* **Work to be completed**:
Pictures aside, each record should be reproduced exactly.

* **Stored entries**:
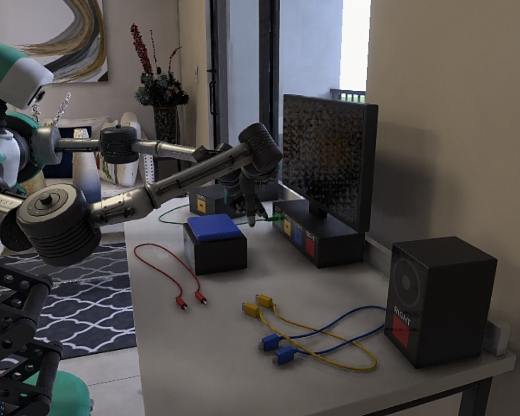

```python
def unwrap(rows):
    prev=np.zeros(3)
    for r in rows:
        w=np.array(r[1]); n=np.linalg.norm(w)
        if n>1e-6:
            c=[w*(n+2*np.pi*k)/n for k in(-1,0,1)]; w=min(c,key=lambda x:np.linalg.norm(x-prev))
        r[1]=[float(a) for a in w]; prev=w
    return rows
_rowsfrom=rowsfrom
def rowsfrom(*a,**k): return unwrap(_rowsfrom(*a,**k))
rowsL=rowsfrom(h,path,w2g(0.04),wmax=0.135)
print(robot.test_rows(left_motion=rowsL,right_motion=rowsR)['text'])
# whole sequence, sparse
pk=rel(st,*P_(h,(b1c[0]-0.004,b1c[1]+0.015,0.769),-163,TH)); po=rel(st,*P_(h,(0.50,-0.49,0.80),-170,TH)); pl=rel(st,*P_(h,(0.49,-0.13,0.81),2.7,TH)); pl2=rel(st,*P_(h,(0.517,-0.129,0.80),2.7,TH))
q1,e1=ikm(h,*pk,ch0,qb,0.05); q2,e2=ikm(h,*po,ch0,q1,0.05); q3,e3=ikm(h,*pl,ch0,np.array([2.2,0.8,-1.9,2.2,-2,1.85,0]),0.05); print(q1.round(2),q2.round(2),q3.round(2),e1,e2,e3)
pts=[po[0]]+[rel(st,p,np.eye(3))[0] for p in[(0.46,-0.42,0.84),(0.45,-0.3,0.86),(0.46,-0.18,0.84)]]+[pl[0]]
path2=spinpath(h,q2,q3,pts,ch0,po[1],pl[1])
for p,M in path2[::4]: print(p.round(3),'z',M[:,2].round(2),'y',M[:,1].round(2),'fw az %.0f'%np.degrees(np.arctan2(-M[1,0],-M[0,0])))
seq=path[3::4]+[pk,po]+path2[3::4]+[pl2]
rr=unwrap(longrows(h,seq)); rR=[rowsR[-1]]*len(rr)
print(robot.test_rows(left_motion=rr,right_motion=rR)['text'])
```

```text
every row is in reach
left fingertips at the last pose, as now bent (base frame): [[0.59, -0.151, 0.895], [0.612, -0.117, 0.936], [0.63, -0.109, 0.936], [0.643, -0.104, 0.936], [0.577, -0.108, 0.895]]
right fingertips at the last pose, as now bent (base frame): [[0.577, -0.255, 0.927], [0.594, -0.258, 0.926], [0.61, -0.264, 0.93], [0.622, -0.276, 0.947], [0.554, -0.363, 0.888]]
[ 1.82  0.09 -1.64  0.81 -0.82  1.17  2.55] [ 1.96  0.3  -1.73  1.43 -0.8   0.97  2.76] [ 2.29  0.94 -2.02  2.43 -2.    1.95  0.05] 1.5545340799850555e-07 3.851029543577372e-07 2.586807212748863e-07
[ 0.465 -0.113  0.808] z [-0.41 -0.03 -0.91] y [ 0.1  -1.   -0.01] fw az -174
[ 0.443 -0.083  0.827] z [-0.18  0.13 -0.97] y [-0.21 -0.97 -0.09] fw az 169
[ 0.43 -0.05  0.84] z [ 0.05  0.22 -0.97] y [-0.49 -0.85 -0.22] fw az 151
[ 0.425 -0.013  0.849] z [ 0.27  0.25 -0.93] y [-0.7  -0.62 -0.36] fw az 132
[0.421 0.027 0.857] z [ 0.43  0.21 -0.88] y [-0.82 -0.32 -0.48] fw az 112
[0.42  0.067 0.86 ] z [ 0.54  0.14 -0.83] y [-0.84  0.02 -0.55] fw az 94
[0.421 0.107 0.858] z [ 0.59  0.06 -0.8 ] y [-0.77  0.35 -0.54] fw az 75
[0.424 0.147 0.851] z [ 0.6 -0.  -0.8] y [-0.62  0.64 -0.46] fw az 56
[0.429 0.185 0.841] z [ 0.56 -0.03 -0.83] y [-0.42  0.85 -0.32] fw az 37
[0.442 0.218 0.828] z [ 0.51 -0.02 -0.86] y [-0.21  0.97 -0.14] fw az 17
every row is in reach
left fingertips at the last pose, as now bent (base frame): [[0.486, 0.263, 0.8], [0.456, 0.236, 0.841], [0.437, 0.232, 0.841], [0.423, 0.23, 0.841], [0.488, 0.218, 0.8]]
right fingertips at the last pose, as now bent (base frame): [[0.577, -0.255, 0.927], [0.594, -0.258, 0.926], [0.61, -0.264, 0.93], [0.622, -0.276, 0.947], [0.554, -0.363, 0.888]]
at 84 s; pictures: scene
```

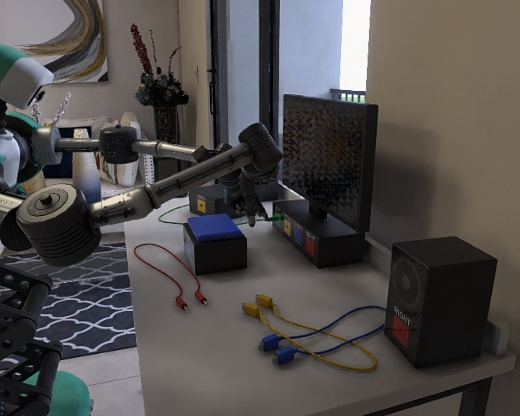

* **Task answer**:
```python
def unwrap(rows):
    prev=np.zeros(3)
    for r in rows:
        w=np.array(r[1]); n=np.linalg.norm(w)
        if n>1e-6:
            c=[w*(n+2*np.pi*k)/n for k in(-1,0,1)]; w=min(c,key=lambda x:np.linalg.norm(x-prev))
        r[1]=[float(a) for a in w]; prev=w
    return rows
_rowsfrom=rowsfrom
def rowsfrom(*a,**k): return unwrap(_rowsfrom(*a,**k))
rowsL=rowsfrom(h,path,w2g(0.04),wmax=0.135)
print(robot.test_rows(left_motion=rowsL,right_motion=rowsR)['text'])
# whole sequence, sparse
pk=rel(st,*P_(h,(b1c[0]-0.004,b1c[1]+0.015,0.769),-163,TH)); po=rel(st,*P_(h,(0.50,-0.49,0.80),-170,TH)); pl=rel(st,*P_(h,(0.49,-0.13,0.81),2.7,TH)); pl2=rel(st,*P_(h,(0.517,-0.129,0.80),2.7,TH))
q1,e1=ikm(h,*pk,ch0,qb,0.05); q2,e2=ikm(h,*po,ch0,q1,0.05); q3,e3=ikm(h,*pl,ch0,np.array([2.2,0.8,-1.9,2.2,-2,1.85,0]),0.05); print(q1.round(2),q2.round(2),q3.round(2),e1,e2,e3)
pts=[po[0]]+[rel(st,p,np.eye(3))[0] for p in[(0.46,-0.42,0.84),(0.45,-0.3,0.86),(0.46,-0.18,0.84)]]+[pl[0]]
path2=spinpath(h,q2,q3,pts,ch0,po[1],pl[1])
for p,M in path2[::4]: print(p.round(3),'z',M[:,2].round(2),'y',M[:,1].round(2),'fw az %.0f'%np.degrees(np.arctan2(-M[1,0],-M[0,0])))
seq=path[3::4]+[pk,po]+path2[3::4]+[pl2]
rr=unwrap(longrows(h,seq)); rR=[rowsR[-1]]*len(rr)
print(robot.test_rows(left_motion=rr,right_motion=rR)['text'])
```

```text
every row is in reach
left fingertips at the last pose, as now bent (base frame): [[0.59, -0.151, 0.895], [0.612, -0.117, 0.936], [0.63, -0.109, 0.936], [0.643, -0.104, 0.936], [0.577, -0.108, 0.895]]
right fingertips at the last pose, as now bent (base frame): [[0.577, -0.255, 0.927], [0.594, -0.258, 0.926], [0.61, -0.264, 0.93], [0.622, -0.276, 0.947], [0.554, -0.363, 0.888]]
[ 1.82  0.09 -1.64  0.81 -0.82  1.17  2.55] [ 1.96  0.3  -1.73  1.43 -0.8   0.97  2.76] [ 2.29  0.94 -2.02  2.43 -2.    1.95  0.05] 1.5545340799850555e-07 3.851029543577372e-07 2.586807212748863e-07
[ 0.465 -0.113  0.808] z [-0.41 -0.03 -0.91] y [ 0.1  -1.   -0.01] fw az -174
[ 0.443 -0.083  0.827] z [-0.18  0.13 -0.97] y [-0.21 -0.97 -0.09] fw az 169
[ 0.43 -0.05  0.84] z [ 0.05  0.22 -0.97] y [-0.49 -0.85 -0.22] fw az 151
[ 0.425 -0.013  0.849] z [ 0.27  0.25 -0.93] y [-0.7  -0.62 -0.36] fw az 132
[0.421 0.027 0.857] z [ 0.43  0.21 -0.88] y [-0.82 -0.32 -0.48] fw az 112
[0.42  0.067 0.86 ] z [ 0.54  0.14 -0.83] y [-0.84  0.02 -0.55] fw az 94
[0.421 0.107 0.858] z [ 0.59  0.06 -0.8 ] y [-0.77  0.35 -0.54] fw az 75
[0.424 0.147 0.851] z [ 0.6 -0.  -0.8] y [-0.62  0.64 -0.46] fw az 56
[0.429 0.185 0.841] z [ 0.56 -0.03 -0.83] y [-0.42  0.85 -0.32] fw az 37
[0.442 0.218 0.828] z [ 0.51 -0.02 -0.86] y [-0.21  0.97 -0.14] fw az 17
every row is in reach
left fingertips at the last pose, as now bent (base frame): [[0.486, 0.263, 0.8], [0.456, 0.236, 0.841], [0.437, 0.232, 0.841], [0.423, 0.23, 0.841], [0.488, 0.218, 0.8]]
right fingertips at the last pose, as now bent (base frame): [[0.577, -0.255, 0.927], [0.594, -0.258, 0.926], [0.61, -0.264, 0.93], [0.622, -0.276, 0.947], [0.554, -0.363, 0.888]]
at 84 s; pictures: scene
```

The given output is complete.